Continued from Part 1

So I would check out his blacklist (dark green) and his greenlist. There are many good universities on
both lists. (It seems to me at least that the universities on the blacklist rarely give tenure.)
That seems to be the author`s sticking point.

I agree that, not giving tenure often, isn`t very good, but do those universities deserve to be blacklisted for that?

Does that make them a terrible place to work?

In my mind no! There are so many other perks
of teaching at a Japanese university that offsets
that.

I guess you have to answer that for yourself.


You may want tenure badly. I can understand that.

So if that is true, be sure to find a university
that gives it often.


You may need to come to Japan to land a teaching job here. You can try applying from abroad.
Use the universities listed at the google page
(above) and apply.


Be sure to include a photo and as much information
as you can.

Post your resume at our site too!

A lot of employers read our site.

Post your Resume


If applying from abroad doesn`t work, come to Japan with some cash. Get a bank loan if necessary and pay it back.

This is the land of connections! Much more so
than Canada! So you may need to come to make those connections. Join some university related associations etc.
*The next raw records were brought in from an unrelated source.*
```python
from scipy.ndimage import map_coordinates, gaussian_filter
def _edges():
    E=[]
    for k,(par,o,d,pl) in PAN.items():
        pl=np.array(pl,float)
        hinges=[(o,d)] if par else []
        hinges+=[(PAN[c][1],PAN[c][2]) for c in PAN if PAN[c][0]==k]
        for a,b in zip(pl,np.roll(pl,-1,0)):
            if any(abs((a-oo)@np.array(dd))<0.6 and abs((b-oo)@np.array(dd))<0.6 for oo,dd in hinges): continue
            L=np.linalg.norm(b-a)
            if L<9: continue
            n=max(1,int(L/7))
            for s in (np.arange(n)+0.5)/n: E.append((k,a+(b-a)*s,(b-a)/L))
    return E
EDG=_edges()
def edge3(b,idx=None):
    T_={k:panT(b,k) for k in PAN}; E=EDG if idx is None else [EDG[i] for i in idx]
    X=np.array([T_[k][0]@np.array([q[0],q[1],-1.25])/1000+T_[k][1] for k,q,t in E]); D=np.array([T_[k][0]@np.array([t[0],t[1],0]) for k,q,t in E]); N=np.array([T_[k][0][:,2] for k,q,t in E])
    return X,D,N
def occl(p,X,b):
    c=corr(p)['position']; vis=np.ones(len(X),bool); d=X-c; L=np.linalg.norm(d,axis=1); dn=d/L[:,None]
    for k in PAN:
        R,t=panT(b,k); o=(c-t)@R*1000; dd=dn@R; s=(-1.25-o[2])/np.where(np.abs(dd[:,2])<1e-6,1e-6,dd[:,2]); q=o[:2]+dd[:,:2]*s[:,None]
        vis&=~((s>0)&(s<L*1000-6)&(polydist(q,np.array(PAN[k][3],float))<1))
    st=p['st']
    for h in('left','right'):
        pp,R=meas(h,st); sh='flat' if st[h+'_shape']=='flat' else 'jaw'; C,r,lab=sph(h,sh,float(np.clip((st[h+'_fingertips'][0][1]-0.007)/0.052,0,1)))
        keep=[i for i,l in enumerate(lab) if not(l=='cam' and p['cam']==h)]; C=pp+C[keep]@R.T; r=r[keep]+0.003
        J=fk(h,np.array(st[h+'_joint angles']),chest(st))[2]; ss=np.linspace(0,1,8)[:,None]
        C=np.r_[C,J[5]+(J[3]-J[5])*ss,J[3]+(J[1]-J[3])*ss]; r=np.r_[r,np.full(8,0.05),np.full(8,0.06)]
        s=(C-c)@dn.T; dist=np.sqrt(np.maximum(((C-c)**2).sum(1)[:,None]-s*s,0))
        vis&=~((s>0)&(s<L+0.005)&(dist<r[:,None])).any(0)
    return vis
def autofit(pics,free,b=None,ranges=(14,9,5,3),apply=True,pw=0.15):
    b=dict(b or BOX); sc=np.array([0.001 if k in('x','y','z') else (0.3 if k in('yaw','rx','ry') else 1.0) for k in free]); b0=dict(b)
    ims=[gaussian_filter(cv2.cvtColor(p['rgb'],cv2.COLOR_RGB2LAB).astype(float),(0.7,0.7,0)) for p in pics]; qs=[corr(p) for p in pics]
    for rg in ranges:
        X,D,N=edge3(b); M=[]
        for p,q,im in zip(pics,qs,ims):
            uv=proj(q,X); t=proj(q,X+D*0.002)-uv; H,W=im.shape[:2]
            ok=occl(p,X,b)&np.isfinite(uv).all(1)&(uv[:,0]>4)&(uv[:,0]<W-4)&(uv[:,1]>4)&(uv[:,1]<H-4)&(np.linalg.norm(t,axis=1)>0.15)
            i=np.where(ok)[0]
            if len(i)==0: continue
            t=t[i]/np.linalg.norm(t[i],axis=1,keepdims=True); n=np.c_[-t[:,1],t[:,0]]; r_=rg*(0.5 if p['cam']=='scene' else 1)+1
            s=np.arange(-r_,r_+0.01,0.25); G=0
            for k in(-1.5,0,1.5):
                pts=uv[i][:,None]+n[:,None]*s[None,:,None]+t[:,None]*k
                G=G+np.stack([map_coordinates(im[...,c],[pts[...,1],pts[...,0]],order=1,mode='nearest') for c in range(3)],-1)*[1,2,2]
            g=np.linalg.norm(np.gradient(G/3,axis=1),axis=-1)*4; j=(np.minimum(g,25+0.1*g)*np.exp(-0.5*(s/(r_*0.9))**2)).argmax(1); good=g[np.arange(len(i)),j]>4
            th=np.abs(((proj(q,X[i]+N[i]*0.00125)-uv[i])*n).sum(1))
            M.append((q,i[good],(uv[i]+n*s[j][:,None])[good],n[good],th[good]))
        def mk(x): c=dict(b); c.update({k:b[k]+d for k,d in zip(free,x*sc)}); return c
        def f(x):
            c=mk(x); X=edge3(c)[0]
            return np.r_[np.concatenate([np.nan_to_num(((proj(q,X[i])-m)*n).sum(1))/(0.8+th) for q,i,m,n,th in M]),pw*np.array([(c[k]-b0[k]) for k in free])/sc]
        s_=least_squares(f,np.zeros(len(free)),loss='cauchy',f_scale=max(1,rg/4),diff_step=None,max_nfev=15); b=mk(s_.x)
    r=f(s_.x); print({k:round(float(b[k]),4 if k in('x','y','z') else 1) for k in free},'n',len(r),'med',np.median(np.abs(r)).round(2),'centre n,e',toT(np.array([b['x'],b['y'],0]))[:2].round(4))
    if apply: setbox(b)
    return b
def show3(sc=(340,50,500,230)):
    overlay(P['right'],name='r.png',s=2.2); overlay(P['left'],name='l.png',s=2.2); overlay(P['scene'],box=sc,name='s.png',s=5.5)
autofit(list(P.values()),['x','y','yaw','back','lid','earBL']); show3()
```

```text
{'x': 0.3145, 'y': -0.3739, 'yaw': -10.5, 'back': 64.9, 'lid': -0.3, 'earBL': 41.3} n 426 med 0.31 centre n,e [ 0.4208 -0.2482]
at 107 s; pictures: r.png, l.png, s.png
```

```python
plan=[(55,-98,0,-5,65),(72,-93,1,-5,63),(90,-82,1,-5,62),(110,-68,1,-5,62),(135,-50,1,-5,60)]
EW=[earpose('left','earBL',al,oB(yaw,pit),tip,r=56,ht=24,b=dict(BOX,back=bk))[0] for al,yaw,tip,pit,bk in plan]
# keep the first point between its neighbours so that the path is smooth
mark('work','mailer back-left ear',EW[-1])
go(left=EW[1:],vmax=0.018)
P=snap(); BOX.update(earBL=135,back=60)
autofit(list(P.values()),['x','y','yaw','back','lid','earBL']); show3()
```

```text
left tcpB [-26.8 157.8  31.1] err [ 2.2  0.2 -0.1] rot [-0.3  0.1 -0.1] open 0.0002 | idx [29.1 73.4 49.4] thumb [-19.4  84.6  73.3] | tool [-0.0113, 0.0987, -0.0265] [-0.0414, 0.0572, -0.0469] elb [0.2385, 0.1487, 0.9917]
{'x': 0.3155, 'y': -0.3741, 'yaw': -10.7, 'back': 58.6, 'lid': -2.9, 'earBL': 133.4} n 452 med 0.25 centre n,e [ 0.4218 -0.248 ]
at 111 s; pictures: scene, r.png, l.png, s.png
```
So you may need to come, work at an English school
for a while, get to know Japan and then make the
jump to a university. But hopefully not.

I think landing a position teaching literature
to start with is difficult. You will probably
have to work your way into that, perhaps teaching
it as an elective, as well as teaching English
and perhaps French is you are able to teach that too.


There is a lot of demand for TEFL teachers with your education and experience. But English
literature is more of a minor subject here, as you
can probably imagine.

You definitely have a good shot at this, but
may have to come and pay your dues at first.

That said, start applying and see what happens.
I would be honest and say that you would really
like to teach English literature and English as a foreign language. I was emphasize that you would like to teach both.


I hope this helps!

A final thought:

Have you thought about private schools here or
international schools? Have you ruled them out?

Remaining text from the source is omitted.